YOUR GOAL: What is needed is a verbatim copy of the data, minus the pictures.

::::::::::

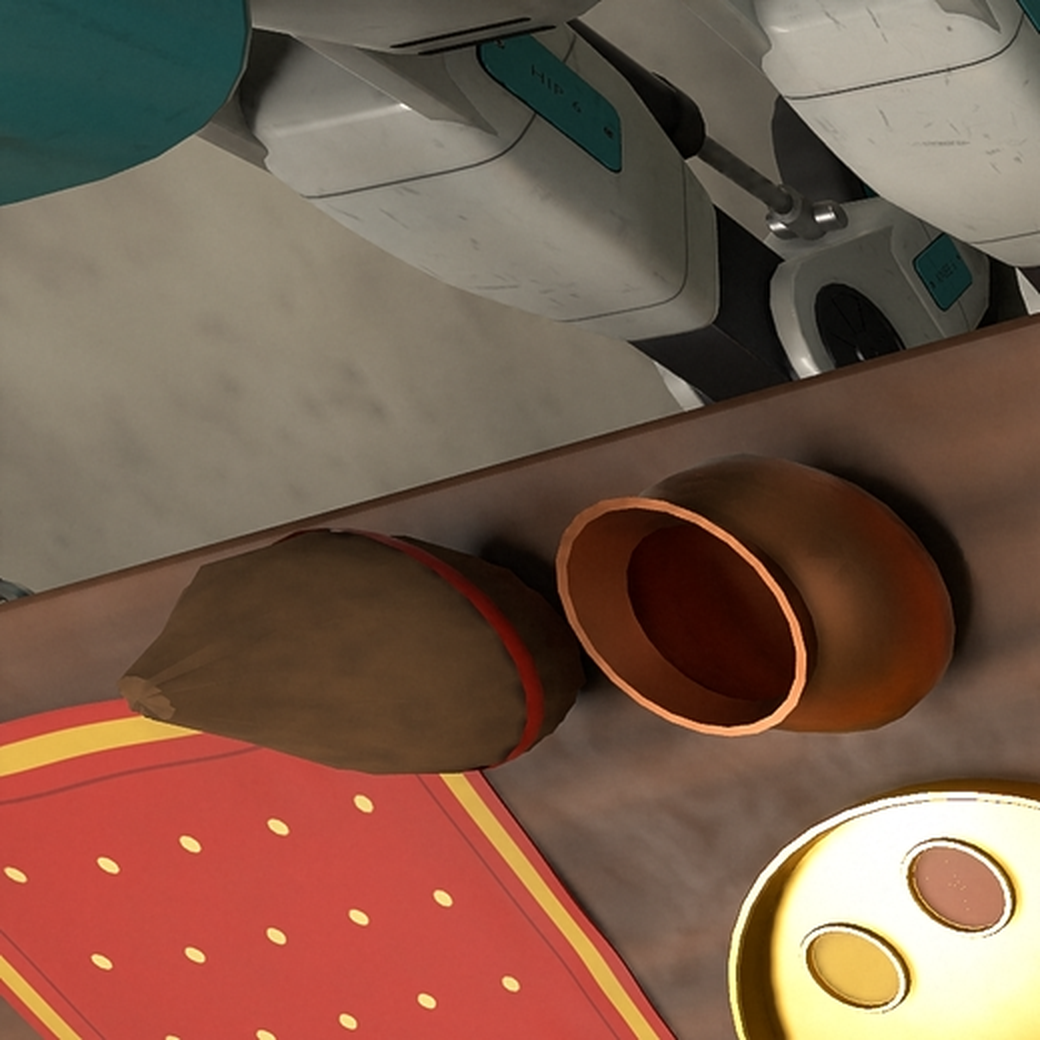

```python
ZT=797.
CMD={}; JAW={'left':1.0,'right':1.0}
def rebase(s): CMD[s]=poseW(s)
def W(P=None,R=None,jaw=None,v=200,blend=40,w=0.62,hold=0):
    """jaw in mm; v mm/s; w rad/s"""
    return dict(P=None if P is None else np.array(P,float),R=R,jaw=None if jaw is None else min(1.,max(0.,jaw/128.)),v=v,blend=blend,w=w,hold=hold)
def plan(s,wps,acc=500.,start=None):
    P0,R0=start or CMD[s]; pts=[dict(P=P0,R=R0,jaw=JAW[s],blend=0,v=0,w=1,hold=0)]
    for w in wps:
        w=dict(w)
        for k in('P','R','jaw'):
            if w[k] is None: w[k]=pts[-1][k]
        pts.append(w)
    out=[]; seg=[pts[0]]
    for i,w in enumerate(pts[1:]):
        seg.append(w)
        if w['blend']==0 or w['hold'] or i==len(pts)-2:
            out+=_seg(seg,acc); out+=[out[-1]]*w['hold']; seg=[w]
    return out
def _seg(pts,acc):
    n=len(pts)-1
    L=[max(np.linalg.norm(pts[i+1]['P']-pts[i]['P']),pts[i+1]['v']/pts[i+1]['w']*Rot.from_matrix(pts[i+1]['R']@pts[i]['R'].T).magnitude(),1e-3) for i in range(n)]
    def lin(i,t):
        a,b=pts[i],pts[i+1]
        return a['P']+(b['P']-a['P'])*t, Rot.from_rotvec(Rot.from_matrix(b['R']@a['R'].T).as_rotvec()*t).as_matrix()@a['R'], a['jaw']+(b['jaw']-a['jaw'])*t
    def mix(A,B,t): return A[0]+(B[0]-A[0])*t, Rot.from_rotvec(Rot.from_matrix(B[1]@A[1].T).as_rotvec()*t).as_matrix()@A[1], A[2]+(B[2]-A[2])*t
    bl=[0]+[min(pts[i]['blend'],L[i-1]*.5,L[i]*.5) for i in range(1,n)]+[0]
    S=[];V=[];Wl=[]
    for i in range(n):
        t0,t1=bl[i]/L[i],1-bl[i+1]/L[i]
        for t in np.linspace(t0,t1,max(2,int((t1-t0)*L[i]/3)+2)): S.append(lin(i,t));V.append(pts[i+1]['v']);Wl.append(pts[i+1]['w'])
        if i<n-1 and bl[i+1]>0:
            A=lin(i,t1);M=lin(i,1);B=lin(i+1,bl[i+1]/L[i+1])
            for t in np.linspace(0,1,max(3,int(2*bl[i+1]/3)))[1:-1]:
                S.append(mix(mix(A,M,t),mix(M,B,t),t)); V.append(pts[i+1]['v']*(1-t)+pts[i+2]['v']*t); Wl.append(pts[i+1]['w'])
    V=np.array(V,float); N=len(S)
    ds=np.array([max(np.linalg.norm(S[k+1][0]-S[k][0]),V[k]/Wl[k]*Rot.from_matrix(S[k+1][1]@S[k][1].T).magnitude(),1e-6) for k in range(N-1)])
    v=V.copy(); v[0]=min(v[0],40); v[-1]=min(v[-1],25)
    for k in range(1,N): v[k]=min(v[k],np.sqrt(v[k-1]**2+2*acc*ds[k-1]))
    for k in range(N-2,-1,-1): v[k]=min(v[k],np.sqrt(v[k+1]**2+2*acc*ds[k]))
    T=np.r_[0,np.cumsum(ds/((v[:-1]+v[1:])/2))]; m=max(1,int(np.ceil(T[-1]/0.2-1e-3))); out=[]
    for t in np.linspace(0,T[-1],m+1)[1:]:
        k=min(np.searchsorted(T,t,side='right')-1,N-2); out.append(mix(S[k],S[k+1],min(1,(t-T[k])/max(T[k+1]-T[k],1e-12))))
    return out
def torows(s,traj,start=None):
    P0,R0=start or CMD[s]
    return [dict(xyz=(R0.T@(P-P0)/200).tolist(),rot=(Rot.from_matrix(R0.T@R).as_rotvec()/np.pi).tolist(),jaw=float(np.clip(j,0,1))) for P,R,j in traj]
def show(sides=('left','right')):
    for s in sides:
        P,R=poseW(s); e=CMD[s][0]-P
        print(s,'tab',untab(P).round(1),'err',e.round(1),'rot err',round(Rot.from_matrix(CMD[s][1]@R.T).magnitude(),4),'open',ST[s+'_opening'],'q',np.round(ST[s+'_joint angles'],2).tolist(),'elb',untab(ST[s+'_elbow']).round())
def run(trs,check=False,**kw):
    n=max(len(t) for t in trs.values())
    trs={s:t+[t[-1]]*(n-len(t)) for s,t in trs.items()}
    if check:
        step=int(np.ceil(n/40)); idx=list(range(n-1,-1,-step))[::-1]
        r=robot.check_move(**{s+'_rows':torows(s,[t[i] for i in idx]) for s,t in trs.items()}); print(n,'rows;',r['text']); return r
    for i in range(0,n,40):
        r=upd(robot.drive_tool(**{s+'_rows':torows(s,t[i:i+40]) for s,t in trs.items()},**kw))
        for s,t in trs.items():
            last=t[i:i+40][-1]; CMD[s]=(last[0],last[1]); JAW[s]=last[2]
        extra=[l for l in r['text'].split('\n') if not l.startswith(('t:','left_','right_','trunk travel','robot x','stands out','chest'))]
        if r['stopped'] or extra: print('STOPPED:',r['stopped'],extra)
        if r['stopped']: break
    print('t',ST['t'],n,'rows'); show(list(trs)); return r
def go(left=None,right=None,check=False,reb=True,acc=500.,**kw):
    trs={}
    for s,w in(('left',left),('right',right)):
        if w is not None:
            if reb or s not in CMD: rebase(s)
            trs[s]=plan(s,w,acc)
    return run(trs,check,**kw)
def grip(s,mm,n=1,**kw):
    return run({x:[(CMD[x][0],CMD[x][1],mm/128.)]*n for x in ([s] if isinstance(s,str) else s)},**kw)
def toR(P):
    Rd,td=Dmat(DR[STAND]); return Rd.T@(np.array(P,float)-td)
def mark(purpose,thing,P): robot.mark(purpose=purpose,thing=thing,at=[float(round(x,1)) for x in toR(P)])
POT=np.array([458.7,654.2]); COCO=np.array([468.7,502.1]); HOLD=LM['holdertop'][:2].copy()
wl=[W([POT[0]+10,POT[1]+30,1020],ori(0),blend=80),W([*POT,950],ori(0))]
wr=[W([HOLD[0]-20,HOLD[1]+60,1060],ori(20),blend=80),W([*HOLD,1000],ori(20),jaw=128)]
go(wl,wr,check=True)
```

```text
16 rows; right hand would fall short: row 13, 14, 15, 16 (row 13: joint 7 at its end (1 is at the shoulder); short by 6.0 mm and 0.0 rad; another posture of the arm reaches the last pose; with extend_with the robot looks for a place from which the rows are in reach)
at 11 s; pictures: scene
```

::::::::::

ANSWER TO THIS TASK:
```python
ZT=797.
CMD={}; JAW={'left':1.0,'right':1.0}
def rebase(s): CMD[s]=poseW(s)
def W(P=None,R=None,jaw=None,v=200,blend=40,w=0.62,hold=0):
    """jaw in mm; v mm/s; w rad/s"""
    return dict(P=None if P is None else np.array(P,float),R=R,jaw=None if jaw is None else min(1.,max(0.,jaw/128.)),v=v,blend=blend,w=w,hold=hold)
def plan(s,wps,acc=500.,start=None):
    P0,R0=start or CMD[s]; pts=[dict(P=P0,R=R0,jaw=JAW[s],blend=0,v=0,w=1,hold=0)]
    for w in wps:
        w=dict(w)
        for k in('P','R','jaw'):
            if w[k] is None: w[k]=pts[-1][k]
        pts.append(w)
    out=[]; seg=[pts[0]]
    for i,w in enumerate(pts[1:]):
        seg.append(w)
        if w['blend']==0 or w['hold'] or i==len(pts)-2:
            out+=_seg(seg,acc); out+=[out[-1]]*w['hold']; seg=[w]
    return out
def _seg(pts,acc):
    n=len(pts)-1
    L=[max(np.linalg.norm(pts[i+1]['P']-pts[i]['P']),pts[i+1]['v']/pts[i+1]['w']*Rot.from_matrix(pts[i+1]['R']@pts[i]['R'].T).magnitude(),1e-3) for i in range(n)]
    def lin(i,t):
        a,b=pts[i],pts[i+1]
        return a['P']+(b['P']-a['P'])*t, Rot.from_rotvec(Rot.from_matrix(b['R']@a['R'].T).as_rotvec()*t).as_matrix()@a['R'], a['jaw']+(b['jaw']-a['jaw'])*t
    def mix(A,B,t): return A[0]+(B[0]-A[0])*t, Rot.from_rotvec(Rot.from_matrix(B[1]@A[1].T).as_rotvec()*t).as_matrix()@A[1], A[2]+(B[2]-A[2])*t
    bl=[0]+[min(pts[i]['blend'],L[i-1]*.5,L[i]*.5) for i in range(1,n)]+[0]
    S=[];V=[];Wl=[]
    for i in range(n):
        t0,t1=bl[i]/L[i],1-bl[i+1]/L[i]
        for t in np.linspace(t0,t1,max(2,int((t1-t0)*L[i]/3)+2)): S.append(lin(i,t));V.append(pts[i+1]['v']);Wl.append(pts[i+1]['w'])
        if i<n-1 and bl[i+1]>0:
            A=lin(i,t1);M=lin(i,1);B=lin(i+1,bl[i+1]/L[i+1])
            for t in np.linspace(0,1,max(3,int(2*bl[i+1]/3)))[1:-1]:
                S.append(mix(mix(A,M,t),mix(M,B,t),t)); V.append(pts[i+1]['v']*(1-t)+pts[i+2]['v']*t); Wl.append(pts[i+1]['w'])
    V=np.array(V,float); N=len(S)
    ds=np.array([max(np.linalg.norm(S[k+1][0]-S[k][0]),V[k]/Wl[k]*Rot.from_matrix(S[k+1][1]@S[k][1].T).magnitude(),1e-6) for k in range(N-1)])
    v=V.copy(); v[0]=min(v[0],40); v[-1]=min(v[-1],25)
    for k in range(1,N): v[k]=min(v[k],np.sqrt(v[k-1]**2+2*acc*ds[k-1]))
    for k in range(N-2,-1,-1): v[k]=min(v[k],np.sqrt(v[k+1]**2+2*acc*ds[k]))
    T=np.r_[0,np.cumsum(ds/((v[:-1]+v[1:])/2))]; m=max(1,int(np.ceil(T[-1]/0.2-1e-3))); out=[]
    for t in np.linspace(0,T[-1],m+1)[1:]:
        k=min(np.searchsorted(T,t,side='right')-1,N-2); out.append(mix(S[k],S[k+1],min(1,(t-T[k])/max(T[k+1]-T[k],1e-12))))
    return out
def torows(s,traj,start=None):
    P0,R0=start or CMD[s]
    return [dict(xyz=(R0.T@(P-P0)/200).tolist(),rot=(Rot.from_matrix(R0.T@R).as_rotvec()/np.pi).tolist(),jaw=float(np.clip(j,0,1))) for P,R,j in traj]
def show(sides=('left','right')):
    for s in sides:
        P,R=poseW(s); e=CMD[s][0]-P
        print(s,'tab',untab(P).round(1),'err',e.round(1),'rot err',round(Rot.from_matrix(CMD[s][1]@R.T).magnitude(),4),'open',ST[s+'_opening'],'q',np.round(ST[s+'_joint angles'],2).tolist(),'elb',untab(ST[s+'_elbow']).round())
def run(trs,check=False,**kw):
    n=max(len(t) for t in trs.values())
    trs={s:t+[t[-1]]*(n-len(t)) for s,t in trs.items()}
    if check:
        step=int(np.ceil(n/40)); idx=list(range(n-1,-1,-step))[::-1]
        r=robot.check_move(**{s+'_rows':torows(s,[t[i] for i in idx]) for s,t in trs.items()}); print(n,'rows;',r['text']); return r
    for i in range(0,n,40):
        r=upd(robot.drive_tool(**{s+'_rows':torows(s,t[i:i+40]) for s,t in trs.items()},**kw))
        for s,t in trs.items():
            last=t[i:i+40][-1]; CMD[s]=(last[0],last[1]); JAW[s]=last[2]
        extra=[l for l in r['text'].split('\n') if not l.startswith(('t:','left_','right_','trunk travel','robot x','stands out','chest'))]
        if r['stopped'] or extra: print('STOPPED:',r['stopped'],extra)
        if r['stopped']: break
    print('t',ST['t'],n,'rows'); show(list(trs)); return r
def go(left=None,right=None,check=False,reb=True,acc=500.,**kw):
    trs={}
    for s,w in(('left',left),('right',right)):
        if w is not None:
            if reb or s not in CMD: rebase(s)
            trs[s]=plan(s,w,acc)
    return run(trs,check,**kw)
def grip(s,mm,n=1,**kw):
    return run({x:[(CMD[x][0],CMD[x][1],mm/128.)]*n for x in ([s] if isinstance(s,str) else s)},**kw)
def toR(P):
    Rd,td=Dmat(DR[STAND]); return Rd.T@(np.array(P,float)-td)
def mark(purpose,thing,P): robot.mark(purpose=purpose,thing=thing,at=[float(round(x,1)) for x in toR(P)])
POT=np.array([458.7,654.2]); COCO=np.array([468.7,502.1]); HOLD=LM['holdertop'][:2].copy()
wl=[W([POT[0]+10,POT[1]+30,1020],ori(0),blend=80),W([*POT,950],ori(0))]
wr=[W([HOLD[0]-20,HOLD[1]+60,1060],ori(20),blend=80),W([*HOLD,1000],ori(20),jaw=128)]
go(wl,wr,check=True)
```

```text
16 rows; right hand would fall short: row 13, 14, 15, 16 (row 13: joint 7 at its end (1 is at the shoulder); short by 6.0 mm and 0.0 rad; another posture of the arm reaches the last pose; with extend_with the robot looks for a place from which the rows are in reach)
at 11 s; pictures: scene
```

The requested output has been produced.